The hardscrabble folks of Troublesome Creek have to scrap for everything—everything except books, that is. Thanks to Roosevelt’s Kentucky Pack Horse Library Project, Troublesome’s got its very own traveling librarian, Cussy Mary Carter.

Cussy’s not only a book woman, however, she’s also the last of her kind, her skin a shade of blue unlike most anyone else. Not everyone is keen on Cussy’s family or the Library Project, and a Blue is often blamed for any whiff of trouble. If Cussy wants to bring the joy of books to the hill folks, she’s going to have to confront prejudice as old as the Appalachias and suspicion as deep as the holler.

Inspired by the true blue-skinned people of Kentucky and the brave and dedicated Kentucky Pack Horse library service of the 1930s, The Book Woman of Troublesome Creek is a story of raw courage, fierce strength, and one woman’s belief that books can carry us anywhere—even back home.

My Review:

The Book Woman of Troublesome Creek by Kim Michele Richardson

In an effort to find a local book club that I could actually attend (preferably during daylight hours), I went back to the one that sets out a book of the month that everyone would read and then hold a discussion. The February read was The Book Woman of Troublesome Creek by Kim Michele Richardson, released May of last year. The popular book club has met for twenty years.
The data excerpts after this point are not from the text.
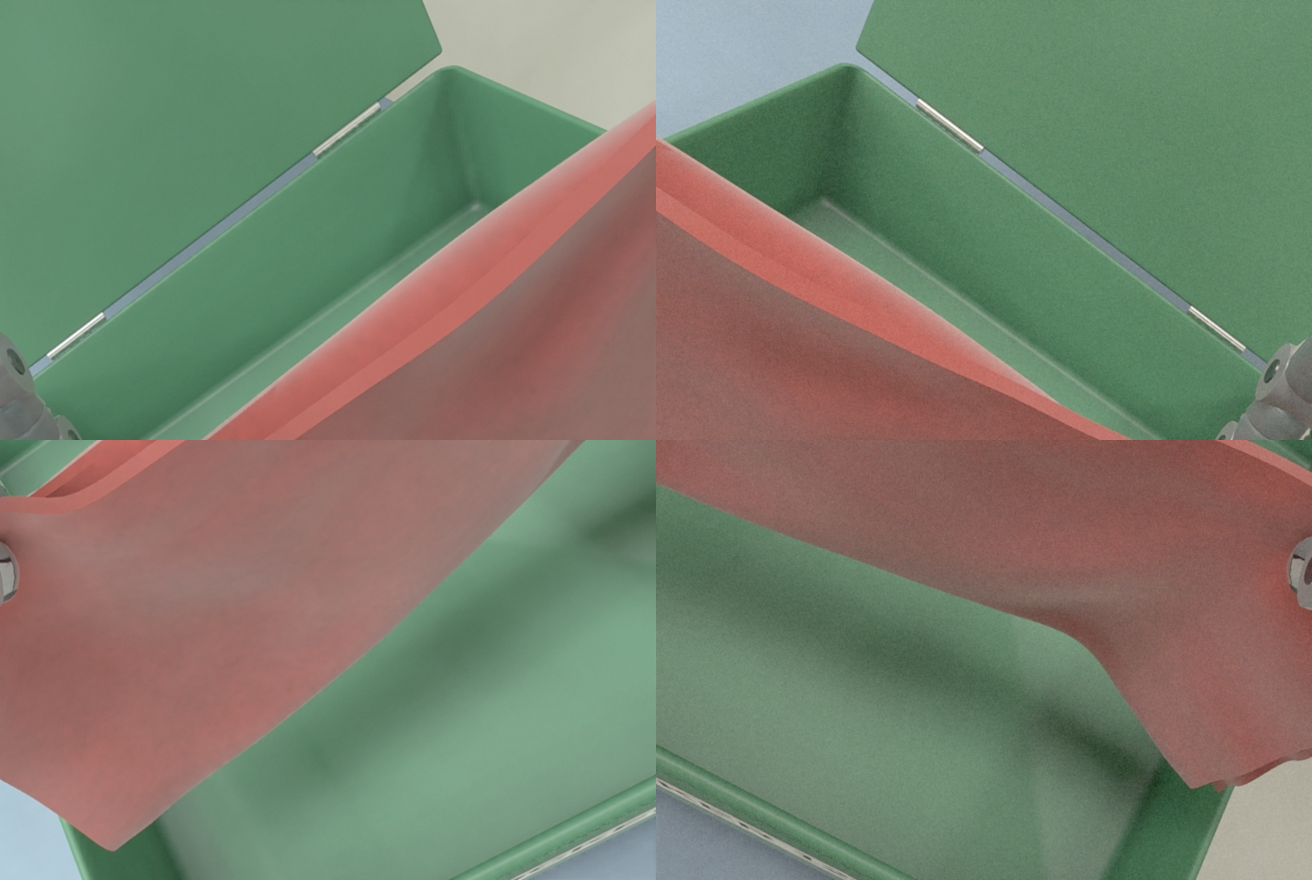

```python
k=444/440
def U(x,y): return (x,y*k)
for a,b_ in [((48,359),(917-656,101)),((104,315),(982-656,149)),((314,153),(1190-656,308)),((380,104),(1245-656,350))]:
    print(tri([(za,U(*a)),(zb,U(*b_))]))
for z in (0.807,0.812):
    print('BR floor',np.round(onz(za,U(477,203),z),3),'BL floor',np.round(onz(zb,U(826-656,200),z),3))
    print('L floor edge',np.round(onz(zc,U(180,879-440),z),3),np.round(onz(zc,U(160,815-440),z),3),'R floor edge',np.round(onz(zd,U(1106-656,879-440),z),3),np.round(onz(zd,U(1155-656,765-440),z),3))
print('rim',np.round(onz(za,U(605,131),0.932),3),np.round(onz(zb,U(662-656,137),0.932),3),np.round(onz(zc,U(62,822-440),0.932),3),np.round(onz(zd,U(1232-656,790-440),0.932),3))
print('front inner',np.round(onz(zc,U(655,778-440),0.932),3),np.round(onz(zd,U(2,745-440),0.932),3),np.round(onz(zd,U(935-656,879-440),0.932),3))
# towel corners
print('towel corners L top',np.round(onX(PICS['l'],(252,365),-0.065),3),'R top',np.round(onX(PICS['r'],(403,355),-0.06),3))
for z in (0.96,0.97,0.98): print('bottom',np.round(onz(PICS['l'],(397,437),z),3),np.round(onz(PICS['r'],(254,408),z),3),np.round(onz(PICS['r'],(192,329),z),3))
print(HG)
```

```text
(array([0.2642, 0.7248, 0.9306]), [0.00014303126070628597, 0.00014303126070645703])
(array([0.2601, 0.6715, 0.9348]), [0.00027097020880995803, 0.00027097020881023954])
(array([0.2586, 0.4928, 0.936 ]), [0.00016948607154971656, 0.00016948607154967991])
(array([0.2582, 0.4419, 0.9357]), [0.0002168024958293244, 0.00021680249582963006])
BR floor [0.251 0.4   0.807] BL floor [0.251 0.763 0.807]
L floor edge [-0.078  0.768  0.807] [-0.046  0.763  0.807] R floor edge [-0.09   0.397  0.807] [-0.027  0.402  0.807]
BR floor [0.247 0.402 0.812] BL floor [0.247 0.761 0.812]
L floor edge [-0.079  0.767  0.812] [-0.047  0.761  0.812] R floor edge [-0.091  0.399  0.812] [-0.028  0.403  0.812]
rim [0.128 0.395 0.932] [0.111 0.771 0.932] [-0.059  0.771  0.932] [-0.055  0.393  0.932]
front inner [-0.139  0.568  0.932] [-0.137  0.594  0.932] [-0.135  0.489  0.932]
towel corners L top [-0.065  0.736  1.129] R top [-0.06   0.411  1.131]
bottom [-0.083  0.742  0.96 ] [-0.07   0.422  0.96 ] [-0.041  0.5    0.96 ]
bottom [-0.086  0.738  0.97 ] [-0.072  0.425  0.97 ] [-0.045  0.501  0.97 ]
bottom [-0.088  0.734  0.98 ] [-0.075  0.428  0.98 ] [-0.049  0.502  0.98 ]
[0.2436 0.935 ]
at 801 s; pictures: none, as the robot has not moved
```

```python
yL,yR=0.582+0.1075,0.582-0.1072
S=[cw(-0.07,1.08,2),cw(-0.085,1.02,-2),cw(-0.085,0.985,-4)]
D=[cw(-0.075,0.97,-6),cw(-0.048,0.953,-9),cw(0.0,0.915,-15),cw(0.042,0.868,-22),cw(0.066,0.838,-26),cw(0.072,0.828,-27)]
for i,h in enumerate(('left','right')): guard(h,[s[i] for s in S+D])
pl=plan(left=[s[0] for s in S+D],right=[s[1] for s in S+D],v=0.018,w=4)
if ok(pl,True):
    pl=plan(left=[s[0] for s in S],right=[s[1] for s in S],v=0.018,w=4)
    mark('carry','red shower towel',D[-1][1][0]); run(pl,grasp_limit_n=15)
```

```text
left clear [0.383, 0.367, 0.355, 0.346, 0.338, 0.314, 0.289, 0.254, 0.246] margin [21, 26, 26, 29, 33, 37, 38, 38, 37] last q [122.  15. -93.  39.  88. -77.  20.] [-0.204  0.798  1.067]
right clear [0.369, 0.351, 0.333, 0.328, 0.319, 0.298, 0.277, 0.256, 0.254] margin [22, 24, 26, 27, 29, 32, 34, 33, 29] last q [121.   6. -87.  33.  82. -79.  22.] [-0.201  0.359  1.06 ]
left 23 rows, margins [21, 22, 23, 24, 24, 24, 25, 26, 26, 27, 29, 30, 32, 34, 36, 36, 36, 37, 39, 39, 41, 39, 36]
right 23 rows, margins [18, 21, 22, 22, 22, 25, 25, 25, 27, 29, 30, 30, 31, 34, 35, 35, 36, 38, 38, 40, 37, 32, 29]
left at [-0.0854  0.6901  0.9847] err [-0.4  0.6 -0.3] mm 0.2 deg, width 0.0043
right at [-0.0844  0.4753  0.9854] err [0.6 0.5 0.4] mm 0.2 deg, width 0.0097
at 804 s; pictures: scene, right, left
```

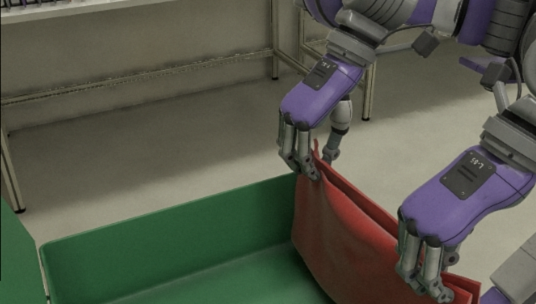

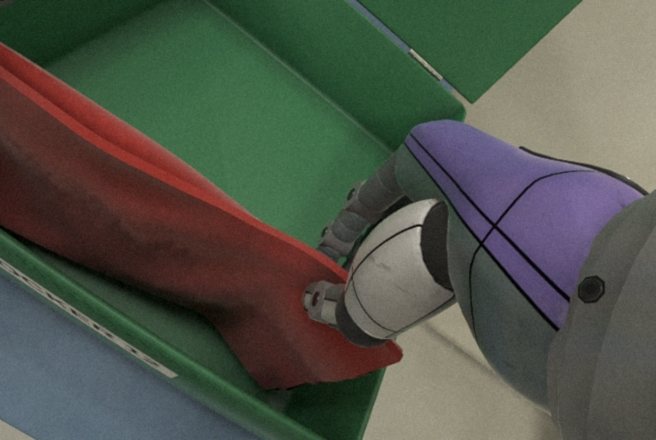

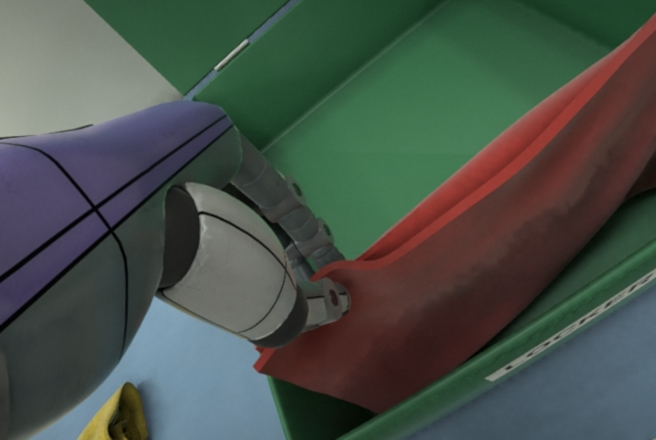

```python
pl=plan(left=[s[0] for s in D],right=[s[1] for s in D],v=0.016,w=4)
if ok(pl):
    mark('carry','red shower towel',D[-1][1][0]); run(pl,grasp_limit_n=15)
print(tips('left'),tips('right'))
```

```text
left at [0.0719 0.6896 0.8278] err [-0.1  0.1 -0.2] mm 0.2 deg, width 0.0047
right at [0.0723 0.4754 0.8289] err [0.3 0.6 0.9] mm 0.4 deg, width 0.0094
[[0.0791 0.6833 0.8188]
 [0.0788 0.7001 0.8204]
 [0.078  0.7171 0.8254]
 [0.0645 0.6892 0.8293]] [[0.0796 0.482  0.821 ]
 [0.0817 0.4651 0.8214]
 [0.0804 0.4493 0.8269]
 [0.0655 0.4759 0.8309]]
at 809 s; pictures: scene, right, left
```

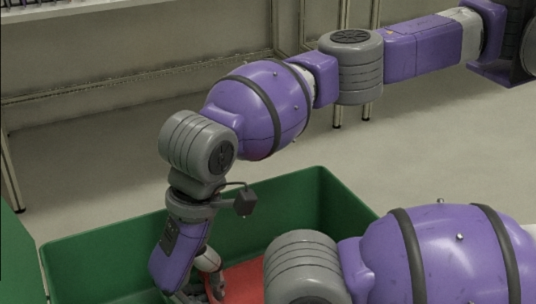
This was a doozy of a book for my introduction to a live book group. I love it when I learn new things, and this a story in my own country and a state I know little about, except for riding through a portion of it in 2004. Add to boot, a historical fiction–and you know I love those–about the WPA project endorsed by Roosevelt during the depression. The Pack Horse Library Project delivered books to families in the remote areas of the Appalachians between 1935 and 1943, mostly by women. It was isolating and dangerous.

Closed off, desperately poor, with little hope for better times, the families welcomed even the normally shunned blue-skinned Pack House Librarian receiving books, magazines, and old newspapers that had been donated and brought to a central location there to be redistributed among those on her routes, sometimes covering as much as twenty miles. Cussy lived with her father, a miner, with black lung disease. There were many times, failing a family member who could read, she stayed to read to them.

A strongly patriarchal society, her father didn’t like her working, but beginning to fail himself and both of them starving, grudgingly allowed her the job. The book in first person tells the story of herself as well as those on her routes, desperate for any news and help. Those who could, contributed recipes or patterns, items that were added to scrapbooks divided into areas of interest–gardening, maintenance, quilting, etc. Mountain, home-grown remedies. These were extremely remote areas and winter only added to the burden.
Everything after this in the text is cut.